Pero la seguridad en la carretera no solo depende de los sistemas activos y pasivos ni de la habilidad y responsabilidad del conductor. Hay elementos que no se pueden controlar y que pueden ocasionar problemas de todo tipo en la conducción. Nos referimos muy especialmente a las condiciones meteorológicas adversas, ya que estas son las que más problemas causan en las vías sin ser responsabilidad de los conductores.

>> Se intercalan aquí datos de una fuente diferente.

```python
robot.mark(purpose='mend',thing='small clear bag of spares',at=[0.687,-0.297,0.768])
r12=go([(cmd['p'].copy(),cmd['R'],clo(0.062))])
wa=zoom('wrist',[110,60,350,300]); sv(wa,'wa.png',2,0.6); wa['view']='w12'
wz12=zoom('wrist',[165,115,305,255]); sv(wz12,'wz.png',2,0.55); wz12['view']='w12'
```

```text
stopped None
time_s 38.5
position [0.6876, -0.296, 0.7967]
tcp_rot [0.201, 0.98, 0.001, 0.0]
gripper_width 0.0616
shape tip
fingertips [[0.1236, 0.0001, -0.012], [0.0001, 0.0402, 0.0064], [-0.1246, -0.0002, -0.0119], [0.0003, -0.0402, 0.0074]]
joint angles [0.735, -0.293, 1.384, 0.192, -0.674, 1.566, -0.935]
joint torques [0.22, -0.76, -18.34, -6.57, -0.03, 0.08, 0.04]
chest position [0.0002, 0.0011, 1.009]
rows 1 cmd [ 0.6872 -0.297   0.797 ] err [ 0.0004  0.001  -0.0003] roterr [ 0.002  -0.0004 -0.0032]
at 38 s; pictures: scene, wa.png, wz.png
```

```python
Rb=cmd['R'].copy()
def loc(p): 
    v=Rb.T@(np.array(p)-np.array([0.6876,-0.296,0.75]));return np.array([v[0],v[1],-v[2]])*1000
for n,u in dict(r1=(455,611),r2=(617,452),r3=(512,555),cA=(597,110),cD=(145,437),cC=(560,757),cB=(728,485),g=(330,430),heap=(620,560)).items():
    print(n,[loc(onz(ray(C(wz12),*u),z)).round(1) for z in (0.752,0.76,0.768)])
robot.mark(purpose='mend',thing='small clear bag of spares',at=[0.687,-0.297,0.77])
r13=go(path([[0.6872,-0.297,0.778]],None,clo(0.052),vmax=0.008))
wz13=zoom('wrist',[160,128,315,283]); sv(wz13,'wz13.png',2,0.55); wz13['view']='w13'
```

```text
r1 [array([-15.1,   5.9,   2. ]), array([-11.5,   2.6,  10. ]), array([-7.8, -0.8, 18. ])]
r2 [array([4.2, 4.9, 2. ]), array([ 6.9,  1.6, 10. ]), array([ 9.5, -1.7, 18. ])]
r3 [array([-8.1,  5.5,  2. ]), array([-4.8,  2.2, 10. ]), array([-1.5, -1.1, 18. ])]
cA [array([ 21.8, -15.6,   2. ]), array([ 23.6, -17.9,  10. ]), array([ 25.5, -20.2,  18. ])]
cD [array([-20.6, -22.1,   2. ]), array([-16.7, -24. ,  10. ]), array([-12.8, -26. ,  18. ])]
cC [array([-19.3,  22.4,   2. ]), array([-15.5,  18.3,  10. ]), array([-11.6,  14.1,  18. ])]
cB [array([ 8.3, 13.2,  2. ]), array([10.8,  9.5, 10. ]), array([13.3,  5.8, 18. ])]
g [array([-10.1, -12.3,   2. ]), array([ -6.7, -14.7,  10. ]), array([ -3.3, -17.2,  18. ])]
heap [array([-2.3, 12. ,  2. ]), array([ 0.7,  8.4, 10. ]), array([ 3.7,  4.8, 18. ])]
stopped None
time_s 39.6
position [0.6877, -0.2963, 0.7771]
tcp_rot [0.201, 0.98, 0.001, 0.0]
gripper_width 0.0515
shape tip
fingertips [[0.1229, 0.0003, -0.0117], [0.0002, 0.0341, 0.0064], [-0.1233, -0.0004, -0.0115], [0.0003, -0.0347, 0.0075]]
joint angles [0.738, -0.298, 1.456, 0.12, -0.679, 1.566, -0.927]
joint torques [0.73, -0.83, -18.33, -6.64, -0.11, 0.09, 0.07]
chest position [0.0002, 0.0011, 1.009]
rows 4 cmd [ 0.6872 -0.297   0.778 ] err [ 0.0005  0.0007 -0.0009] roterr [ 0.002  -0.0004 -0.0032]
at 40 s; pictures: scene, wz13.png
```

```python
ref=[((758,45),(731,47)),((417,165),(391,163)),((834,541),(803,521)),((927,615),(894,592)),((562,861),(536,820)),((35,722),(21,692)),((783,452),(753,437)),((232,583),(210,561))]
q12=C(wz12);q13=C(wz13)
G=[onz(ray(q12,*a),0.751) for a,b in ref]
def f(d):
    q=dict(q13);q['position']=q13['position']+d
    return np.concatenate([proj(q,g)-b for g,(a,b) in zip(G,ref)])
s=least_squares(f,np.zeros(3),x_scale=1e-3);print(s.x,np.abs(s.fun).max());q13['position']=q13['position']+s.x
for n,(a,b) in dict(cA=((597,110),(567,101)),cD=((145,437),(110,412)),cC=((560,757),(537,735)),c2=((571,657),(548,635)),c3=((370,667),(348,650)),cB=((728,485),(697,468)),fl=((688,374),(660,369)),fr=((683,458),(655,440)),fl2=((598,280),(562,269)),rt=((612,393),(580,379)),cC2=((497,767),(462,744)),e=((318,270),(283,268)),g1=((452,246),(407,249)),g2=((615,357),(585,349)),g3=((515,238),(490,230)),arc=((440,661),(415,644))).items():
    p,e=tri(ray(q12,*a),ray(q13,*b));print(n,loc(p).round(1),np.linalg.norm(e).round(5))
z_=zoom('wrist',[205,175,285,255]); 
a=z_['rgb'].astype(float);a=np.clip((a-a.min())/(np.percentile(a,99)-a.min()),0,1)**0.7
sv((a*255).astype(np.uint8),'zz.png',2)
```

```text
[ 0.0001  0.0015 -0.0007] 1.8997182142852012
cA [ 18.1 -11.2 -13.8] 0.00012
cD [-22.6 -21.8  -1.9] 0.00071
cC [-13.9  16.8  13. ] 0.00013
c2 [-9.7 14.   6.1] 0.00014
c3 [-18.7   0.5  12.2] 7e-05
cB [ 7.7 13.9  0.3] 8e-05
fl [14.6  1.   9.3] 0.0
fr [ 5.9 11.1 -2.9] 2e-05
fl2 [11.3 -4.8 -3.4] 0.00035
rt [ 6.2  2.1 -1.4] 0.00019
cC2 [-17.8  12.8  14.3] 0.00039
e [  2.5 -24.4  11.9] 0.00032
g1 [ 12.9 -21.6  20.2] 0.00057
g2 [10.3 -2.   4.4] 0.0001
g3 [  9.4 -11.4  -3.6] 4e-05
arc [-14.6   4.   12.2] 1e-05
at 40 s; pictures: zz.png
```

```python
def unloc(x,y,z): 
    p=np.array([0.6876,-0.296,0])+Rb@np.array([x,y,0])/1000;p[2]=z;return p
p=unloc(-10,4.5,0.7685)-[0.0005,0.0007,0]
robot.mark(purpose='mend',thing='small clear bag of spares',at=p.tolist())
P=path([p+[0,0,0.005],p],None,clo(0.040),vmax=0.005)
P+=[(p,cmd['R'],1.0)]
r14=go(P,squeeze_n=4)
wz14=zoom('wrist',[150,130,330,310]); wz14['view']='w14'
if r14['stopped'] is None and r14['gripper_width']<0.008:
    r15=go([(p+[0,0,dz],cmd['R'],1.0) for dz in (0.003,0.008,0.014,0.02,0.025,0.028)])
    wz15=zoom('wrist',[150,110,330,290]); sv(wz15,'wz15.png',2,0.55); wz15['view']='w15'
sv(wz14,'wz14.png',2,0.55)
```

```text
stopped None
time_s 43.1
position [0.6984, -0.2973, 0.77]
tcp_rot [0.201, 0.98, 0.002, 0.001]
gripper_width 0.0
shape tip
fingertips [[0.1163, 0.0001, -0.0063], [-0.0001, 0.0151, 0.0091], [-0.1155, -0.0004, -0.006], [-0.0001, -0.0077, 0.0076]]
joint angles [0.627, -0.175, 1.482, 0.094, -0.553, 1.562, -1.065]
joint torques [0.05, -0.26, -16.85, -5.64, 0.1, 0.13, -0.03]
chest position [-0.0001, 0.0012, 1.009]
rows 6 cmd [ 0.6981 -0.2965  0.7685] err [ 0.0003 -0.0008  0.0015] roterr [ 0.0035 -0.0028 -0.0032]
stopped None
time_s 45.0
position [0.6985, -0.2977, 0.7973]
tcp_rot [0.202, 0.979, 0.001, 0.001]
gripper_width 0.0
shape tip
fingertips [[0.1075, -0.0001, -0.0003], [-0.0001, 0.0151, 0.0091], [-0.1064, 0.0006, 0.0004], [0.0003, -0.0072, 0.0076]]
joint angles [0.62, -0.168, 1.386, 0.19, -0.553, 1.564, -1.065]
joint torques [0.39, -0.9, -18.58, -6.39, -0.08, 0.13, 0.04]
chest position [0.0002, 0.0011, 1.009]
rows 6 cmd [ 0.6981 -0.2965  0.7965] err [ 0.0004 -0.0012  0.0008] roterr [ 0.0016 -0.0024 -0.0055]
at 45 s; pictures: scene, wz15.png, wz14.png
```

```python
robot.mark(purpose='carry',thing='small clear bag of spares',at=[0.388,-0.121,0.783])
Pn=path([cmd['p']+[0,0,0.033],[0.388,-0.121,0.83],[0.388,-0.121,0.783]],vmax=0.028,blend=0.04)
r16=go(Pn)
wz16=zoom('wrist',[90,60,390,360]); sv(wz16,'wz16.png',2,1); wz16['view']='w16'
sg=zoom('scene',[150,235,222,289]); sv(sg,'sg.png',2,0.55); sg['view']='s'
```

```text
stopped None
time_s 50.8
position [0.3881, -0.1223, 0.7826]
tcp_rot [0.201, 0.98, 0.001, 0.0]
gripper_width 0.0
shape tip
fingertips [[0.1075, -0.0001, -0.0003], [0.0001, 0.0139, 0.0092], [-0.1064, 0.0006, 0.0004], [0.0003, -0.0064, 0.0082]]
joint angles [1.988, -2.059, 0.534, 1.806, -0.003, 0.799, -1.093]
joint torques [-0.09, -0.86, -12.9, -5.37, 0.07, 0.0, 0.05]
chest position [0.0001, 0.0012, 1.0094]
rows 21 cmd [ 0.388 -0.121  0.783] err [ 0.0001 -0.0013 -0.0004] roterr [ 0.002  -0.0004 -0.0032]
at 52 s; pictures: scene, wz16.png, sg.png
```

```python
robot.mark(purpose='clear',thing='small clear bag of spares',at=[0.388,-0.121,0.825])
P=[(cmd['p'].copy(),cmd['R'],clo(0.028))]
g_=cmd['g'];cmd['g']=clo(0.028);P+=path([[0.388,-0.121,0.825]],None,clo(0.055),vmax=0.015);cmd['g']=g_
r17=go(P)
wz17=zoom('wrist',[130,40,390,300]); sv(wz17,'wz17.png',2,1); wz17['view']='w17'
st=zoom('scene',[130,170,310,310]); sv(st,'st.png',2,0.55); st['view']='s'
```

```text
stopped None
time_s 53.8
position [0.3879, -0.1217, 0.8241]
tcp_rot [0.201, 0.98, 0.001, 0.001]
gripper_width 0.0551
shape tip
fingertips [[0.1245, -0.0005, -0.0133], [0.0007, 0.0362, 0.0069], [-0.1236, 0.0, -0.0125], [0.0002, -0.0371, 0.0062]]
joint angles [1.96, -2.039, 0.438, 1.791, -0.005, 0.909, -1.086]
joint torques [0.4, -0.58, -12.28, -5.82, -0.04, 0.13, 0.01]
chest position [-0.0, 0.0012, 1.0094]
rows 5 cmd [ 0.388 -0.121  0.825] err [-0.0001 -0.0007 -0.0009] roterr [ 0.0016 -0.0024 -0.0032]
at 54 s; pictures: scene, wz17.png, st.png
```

El riesgo de sufrir un accidente ante situaciones como la lluvia intensa, la niebla o la presencia de nieve y de hielo en la carretera es mucho más alto que si se conduce en condiciones ideales. El conductor debe tenerlo siempre presente y tomar las medidas oportunas decidiendo incluso no proseguir la marcha si evalúa que las condiciones son demasiado peligrosas.

Conducir con lluvia

Para afrontar un clima adverso hay que tener en cuenta que se debe disponer de un vehículo con un nivel de seguridad y mantenimiento adecuado. No obstante, puede que con ello no sea suficiente, por lo que extremar la precaución es el mejor consejo que se puede dar al respecto sin la menor duda.

Por otro lado, hay cursos especiales para conducir en condiciones adversas. Esto es ignorado por muchos conductores, pero es algo que puede resultar ideal para evitar situaciones de riesgo en la carretera.